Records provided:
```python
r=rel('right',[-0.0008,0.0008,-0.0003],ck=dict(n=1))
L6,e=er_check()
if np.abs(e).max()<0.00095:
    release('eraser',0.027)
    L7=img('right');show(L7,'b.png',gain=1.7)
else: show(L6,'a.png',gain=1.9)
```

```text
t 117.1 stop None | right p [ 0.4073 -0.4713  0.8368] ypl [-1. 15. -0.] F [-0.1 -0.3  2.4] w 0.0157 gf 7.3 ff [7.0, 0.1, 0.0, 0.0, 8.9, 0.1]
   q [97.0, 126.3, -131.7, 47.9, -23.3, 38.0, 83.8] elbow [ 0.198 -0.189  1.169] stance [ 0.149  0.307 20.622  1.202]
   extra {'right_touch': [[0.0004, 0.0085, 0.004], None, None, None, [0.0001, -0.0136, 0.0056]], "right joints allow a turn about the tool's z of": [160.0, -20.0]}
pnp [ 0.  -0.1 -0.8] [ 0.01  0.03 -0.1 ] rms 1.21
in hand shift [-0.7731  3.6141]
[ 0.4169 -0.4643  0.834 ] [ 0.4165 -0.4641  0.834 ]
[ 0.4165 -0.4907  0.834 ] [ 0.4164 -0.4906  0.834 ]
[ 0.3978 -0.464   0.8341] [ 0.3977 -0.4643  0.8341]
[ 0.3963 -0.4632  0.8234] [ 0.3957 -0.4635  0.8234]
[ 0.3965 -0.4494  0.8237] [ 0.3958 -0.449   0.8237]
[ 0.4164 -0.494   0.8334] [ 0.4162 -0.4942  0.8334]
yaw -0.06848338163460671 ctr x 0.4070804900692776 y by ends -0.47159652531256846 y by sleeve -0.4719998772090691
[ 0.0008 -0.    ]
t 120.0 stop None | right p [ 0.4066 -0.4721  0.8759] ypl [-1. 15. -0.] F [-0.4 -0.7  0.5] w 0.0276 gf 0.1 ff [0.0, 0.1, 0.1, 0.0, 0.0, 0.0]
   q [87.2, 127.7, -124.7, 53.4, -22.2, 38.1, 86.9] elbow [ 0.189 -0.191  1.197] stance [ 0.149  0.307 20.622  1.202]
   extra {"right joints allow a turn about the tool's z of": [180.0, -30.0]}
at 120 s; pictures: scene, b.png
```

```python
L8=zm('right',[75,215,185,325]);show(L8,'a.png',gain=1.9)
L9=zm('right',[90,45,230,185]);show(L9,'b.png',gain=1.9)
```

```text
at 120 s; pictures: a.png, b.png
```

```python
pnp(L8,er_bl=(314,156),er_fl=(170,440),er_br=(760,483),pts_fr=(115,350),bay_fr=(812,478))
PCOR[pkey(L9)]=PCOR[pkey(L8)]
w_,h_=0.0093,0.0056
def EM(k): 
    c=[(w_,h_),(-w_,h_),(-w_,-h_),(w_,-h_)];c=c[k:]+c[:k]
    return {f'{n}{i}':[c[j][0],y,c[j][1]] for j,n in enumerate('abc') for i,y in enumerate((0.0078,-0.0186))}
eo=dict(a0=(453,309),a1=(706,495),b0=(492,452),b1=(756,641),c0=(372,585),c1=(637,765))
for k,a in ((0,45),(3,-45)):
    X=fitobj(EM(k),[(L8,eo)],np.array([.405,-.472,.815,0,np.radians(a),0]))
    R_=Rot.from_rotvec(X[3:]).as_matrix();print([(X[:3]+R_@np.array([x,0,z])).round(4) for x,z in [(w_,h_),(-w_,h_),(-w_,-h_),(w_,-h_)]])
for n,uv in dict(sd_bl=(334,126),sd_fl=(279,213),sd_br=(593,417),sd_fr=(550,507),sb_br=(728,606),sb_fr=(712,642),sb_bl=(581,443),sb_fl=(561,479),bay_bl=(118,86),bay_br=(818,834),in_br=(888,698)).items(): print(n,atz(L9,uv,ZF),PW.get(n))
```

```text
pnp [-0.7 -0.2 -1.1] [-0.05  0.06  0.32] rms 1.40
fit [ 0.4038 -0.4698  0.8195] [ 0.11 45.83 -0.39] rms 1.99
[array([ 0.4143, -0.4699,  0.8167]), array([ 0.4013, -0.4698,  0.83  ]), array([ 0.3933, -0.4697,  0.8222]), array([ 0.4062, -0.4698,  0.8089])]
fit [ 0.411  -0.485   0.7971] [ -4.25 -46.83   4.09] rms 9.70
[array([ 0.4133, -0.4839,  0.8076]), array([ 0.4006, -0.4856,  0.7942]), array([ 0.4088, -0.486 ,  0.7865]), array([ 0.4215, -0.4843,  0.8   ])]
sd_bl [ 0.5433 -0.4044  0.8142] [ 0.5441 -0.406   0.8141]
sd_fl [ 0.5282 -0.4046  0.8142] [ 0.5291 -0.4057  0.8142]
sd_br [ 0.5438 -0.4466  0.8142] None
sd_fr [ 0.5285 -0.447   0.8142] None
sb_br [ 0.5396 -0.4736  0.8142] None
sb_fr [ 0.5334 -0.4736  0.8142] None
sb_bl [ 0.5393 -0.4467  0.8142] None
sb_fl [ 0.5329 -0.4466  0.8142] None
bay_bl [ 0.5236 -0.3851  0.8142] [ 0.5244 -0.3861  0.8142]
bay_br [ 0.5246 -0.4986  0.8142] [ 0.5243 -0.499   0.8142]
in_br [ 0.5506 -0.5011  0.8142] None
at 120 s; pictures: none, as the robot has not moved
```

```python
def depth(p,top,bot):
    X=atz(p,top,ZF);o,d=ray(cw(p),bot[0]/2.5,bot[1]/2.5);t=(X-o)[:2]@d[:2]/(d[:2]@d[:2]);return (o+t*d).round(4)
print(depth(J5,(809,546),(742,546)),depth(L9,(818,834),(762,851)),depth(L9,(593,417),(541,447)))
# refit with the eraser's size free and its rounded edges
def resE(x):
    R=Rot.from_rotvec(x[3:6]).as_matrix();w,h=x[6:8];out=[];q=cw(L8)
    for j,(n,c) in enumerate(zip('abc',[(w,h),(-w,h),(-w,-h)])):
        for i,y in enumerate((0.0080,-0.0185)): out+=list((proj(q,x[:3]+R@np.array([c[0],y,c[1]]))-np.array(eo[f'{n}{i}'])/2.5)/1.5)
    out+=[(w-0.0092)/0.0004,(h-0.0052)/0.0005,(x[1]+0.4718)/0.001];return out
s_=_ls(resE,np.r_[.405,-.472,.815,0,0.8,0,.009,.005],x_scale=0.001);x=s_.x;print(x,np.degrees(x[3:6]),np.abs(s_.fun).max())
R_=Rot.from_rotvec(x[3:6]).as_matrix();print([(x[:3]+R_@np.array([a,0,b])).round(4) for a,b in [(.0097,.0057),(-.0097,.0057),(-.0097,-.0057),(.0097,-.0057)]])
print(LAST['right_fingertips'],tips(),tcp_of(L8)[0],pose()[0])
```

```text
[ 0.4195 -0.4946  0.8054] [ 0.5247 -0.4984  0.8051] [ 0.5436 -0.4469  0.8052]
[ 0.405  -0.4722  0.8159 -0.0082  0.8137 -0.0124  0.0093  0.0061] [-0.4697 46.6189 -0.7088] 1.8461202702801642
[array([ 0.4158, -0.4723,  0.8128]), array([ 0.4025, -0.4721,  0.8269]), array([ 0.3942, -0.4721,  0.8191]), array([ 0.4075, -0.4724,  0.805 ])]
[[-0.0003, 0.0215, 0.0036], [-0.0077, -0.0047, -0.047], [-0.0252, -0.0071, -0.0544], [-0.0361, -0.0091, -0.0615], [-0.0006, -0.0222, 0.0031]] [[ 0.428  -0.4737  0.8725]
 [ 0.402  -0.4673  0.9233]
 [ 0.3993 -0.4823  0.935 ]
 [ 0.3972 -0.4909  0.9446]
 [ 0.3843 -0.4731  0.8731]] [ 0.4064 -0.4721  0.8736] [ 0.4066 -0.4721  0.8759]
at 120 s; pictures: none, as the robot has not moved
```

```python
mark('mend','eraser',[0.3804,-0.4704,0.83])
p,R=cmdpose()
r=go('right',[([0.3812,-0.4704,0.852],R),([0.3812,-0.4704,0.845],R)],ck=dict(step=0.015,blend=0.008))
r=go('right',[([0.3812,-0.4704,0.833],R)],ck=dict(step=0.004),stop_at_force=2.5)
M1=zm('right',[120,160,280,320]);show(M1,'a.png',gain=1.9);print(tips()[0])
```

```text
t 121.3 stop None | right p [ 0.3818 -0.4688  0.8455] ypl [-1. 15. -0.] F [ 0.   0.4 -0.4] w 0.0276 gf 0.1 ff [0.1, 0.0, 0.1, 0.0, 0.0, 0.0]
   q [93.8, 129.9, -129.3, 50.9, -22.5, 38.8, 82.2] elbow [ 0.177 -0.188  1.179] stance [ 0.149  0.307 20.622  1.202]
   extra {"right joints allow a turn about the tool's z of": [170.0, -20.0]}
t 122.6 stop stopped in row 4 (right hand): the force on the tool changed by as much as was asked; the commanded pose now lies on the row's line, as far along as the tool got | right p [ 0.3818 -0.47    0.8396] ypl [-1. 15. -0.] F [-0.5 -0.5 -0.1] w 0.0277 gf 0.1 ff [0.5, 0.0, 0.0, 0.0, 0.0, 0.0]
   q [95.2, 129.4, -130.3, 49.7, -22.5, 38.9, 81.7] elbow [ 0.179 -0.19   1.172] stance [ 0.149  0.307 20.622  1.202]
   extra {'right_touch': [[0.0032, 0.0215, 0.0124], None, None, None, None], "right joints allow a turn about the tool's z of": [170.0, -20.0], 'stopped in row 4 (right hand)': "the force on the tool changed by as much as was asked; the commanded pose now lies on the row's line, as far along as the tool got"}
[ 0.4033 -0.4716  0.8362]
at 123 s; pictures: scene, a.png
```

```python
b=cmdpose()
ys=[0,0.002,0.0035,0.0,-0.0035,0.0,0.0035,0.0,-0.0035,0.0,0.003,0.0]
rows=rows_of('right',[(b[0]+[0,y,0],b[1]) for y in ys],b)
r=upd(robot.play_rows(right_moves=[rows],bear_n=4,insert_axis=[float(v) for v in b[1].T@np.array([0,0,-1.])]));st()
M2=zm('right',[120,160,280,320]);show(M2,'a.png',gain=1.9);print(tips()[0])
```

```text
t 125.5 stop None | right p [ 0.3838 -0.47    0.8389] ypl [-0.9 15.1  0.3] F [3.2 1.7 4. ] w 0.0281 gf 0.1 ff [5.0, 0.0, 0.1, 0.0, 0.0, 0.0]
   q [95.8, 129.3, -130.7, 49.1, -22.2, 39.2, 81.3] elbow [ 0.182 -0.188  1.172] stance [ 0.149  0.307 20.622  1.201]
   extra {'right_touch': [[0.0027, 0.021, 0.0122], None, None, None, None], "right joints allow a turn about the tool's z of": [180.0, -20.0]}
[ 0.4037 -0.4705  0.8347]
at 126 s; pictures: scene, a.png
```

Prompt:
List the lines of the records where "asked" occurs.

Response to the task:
t 122.6 stop stopped in row 4 (right hand): the force on the tool changed by as much as was asked; the commanded pose now lies on the row's line, as far along as the tool got | right p [ 0.3818 -0.47    0.8396] ypl [-1. 15. -0.] F [-0.5 -0.5 -0.1] w 0.0277 gf 0.1 ff [0.5, 0.0, 0.0, 0.0, 0.0, 0.0]
   extra {'right_touch': [[0.0032, 0.0215, 0.0124], None, None, None, None], "right joints allow a turn about the tool's z of": [170.0, -20.0], 'stopped in row 4 (right hand)': "the force on the tool changed by as much as was asked; the commanded pose now lies on the row's line, as far along as the tool got"}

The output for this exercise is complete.